The rise in counterfeit products can be attributed to an increasing rate of de minimis shipments, valued at $800 or less, which have put increasing strain on US Customs and Border Protection operations and made it difficult for CBP officials to detect and intercept counterfeit goods. The sheer volume of these shipments — totaling 1 billion in 2023 according to CBP — makes manual inspection virtually impossible.

Transmute has spent five years working with CBP and DHS to introduce a powerful solution to the future of trade: verifiable credentials. By transforming traditional trade documents into these wholly digitized twins, we can trace each shipment’s data trail from the original source all the way down the supply chain. Cryptographically signed and secured data provides unprecedented insights for CBP, empowering them to automatically verify shipment authenticity and origin.

Verifiable credentials within the supply chain will enable brands and consumers to build trust, protecting intellectual property and mitigating financial risks. By facilitating the sharing of trustworthy data earlier in the process, CBP can vet trusted trade actors and focus their efforts on suspicious shipments.

Transmute’s apparel use case will be officially tested in a commercial and operational setting in November 2024 during the E-Commerce Tech Demo. Parties interested in observing how the data “pipe” to CBP will operate may submit their interest here.

The flow Transmute presents is relatively straightforward, but here’s a visual of the process:

Transmute’s E-Commerce Workflow Diagram. Blue pencils represent credential issuance, and green checks represent credential recipience.

The process kicks off with GS1’s Global Office issuance of a GS1 Prefix License credential, then shared with the GS1 US member organization, who creates a GS1 Company Prefix License credential and assigns it to a brand owner. This organization owns the creative rights and intellectual property to a brand owner; think Disney or Skechers. As a trust anchor, GS1 recognizes the brand’s authority over its IP, establishing it as a creditable, vetted organization with the power to grant other parties contracted allowances to create and sell products using its brand name.

Extending the trust established by GS1, brand owners are then able to issue several documents that assert they’ve done business with a third-party retailer (for E-Commerce use cases, these are online sellers), and the seller’s goods are permissible, rather than counterfeit. Traditionally, this contracted relationship is nearly impossible for CBP to discern independently, but with GS1 and brand owners issuing credentials that establish the third-party as a legitimate actor, CBP doesn’t need to seize the goods and verify their authenticity.

Issuing documents that recognize a retailer’s legitimacy in the form of a verifiable credential allows brand owners to maintain greater authority over their brand and goods. They retain the power to revoke the credentials at any time, whether as a result of malintent or contract expiration. If goods presented to CBP contain a revoked credential, officials will automatically be notified of the “broken” trust chain and seize the package.

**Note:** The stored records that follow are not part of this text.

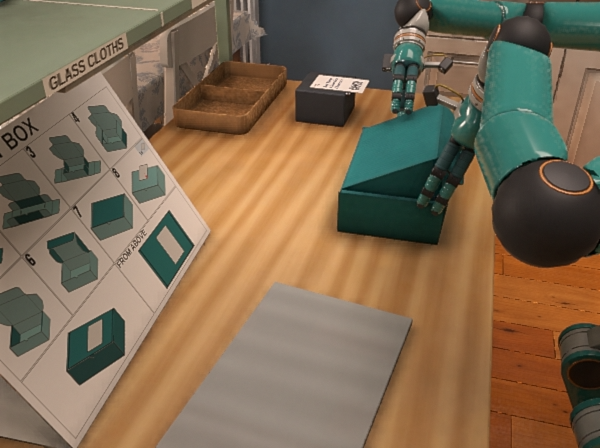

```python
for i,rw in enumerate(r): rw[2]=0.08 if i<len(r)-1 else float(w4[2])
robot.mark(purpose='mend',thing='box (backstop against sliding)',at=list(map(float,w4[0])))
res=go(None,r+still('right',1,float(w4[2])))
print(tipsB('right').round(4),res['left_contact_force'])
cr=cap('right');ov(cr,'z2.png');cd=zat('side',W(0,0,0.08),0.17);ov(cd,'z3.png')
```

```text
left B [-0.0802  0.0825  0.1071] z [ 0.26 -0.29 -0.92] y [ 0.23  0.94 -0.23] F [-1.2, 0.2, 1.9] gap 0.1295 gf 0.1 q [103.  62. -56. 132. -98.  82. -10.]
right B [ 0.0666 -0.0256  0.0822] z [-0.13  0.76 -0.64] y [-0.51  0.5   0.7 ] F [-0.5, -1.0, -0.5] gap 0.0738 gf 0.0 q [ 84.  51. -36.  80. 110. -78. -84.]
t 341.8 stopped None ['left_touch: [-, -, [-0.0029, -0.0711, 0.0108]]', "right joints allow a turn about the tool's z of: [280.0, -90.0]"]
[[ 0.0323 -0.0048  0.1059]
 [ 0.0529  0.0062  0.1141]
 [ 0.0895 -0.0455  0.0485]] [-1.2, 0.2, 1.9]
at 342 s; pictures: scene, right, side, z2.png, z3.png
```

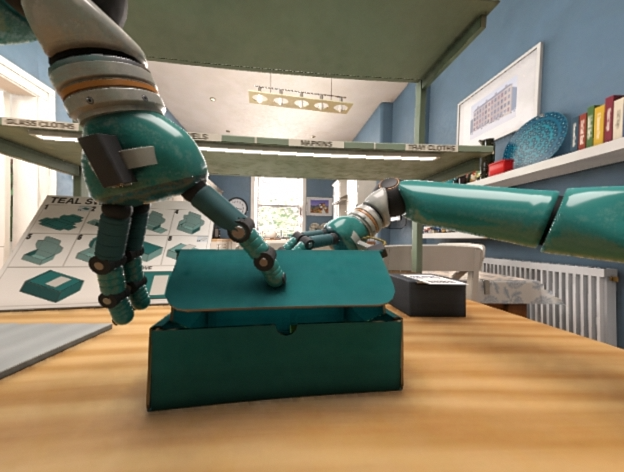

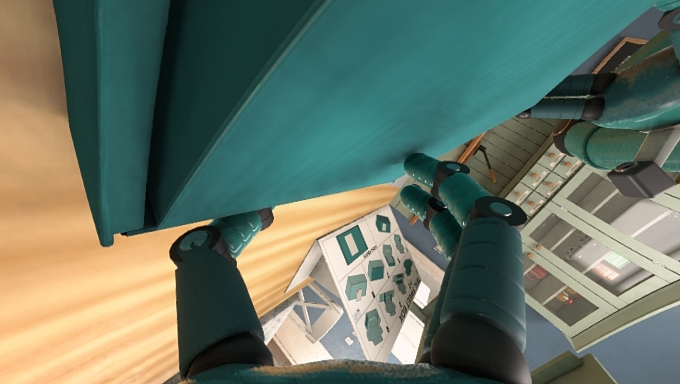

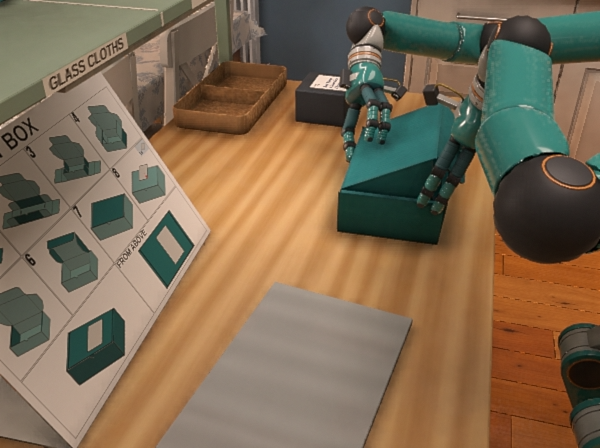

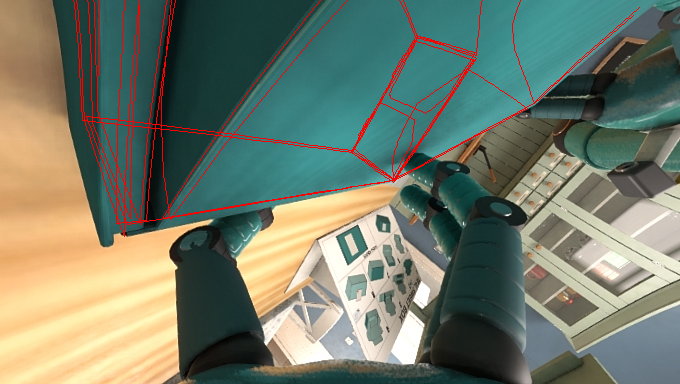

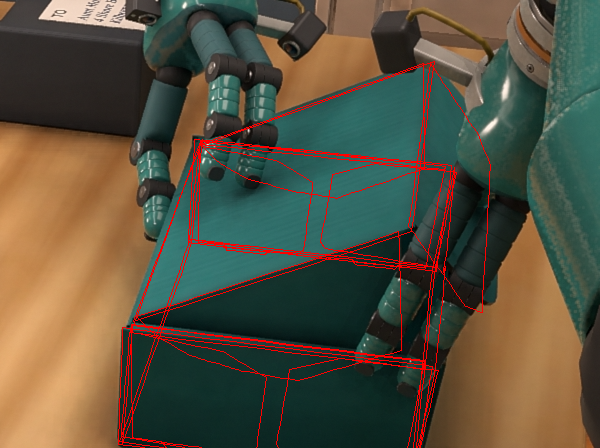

Verifiable credentials serve online sellers as well. When the retailer has been verified as a trusted party, they can submit standard import documents (commercial invoice, packing list, etc.) to both logistics providers and CBP as soon as the data becomes available — sometimes as soon as a customer has placed the order. Pre-arrival data reduces delays at the border, which often result in hefty fines and consumer dissatisfaction. Brands and sellers who submit pre-arrival data in the verifiable credential format deepens CBP’s trust in them, with expanded capacity to target suspicious goods.

The ability to reconcile and visualize interconnected data points is (perhaps surprisingly) unprecedented. Today, officials are required to manually connect data elements, coding relationships one data element at a time to generate a comprehensive issue of the data, its validity, and its issuers. You can imagine how redundant and inefficient this process is, and the toll it takes not only on CBP officials, but also on brand owners eager for a way to confidently map the path their products — and data — follow along a supply chain.

Verifiable credentials issued through Transmute’s Platform represent a unique opportunity for organizations and CBP to automatically render a visual representation of the data in the form of a “trust graph.” The data is “living,” meaning the chain will be automatically broken if there’s an attempt to tamper with the data or if the contract enabling a seller’s temporary use of a brand’s IP expires. It’s also “smart” — officials can query the graph, specifically seeking to comprehend the relationships between the supply chain actors, and gauge their authenticity. If an online seller fails to demonstrate a chain of custody that extends to a trust actor — like GS1 — the gap will be immediately obvious and won’t require custom assembly of the data.

Verifiable credentials and trust graphs represent a new era for global supply chains — one built on trust, transparency, and dynamic data.

You can find Transmute’s E-Commerce and Steel Workflow Diagrams on https://platform.transmute.industries/workflows/definitions.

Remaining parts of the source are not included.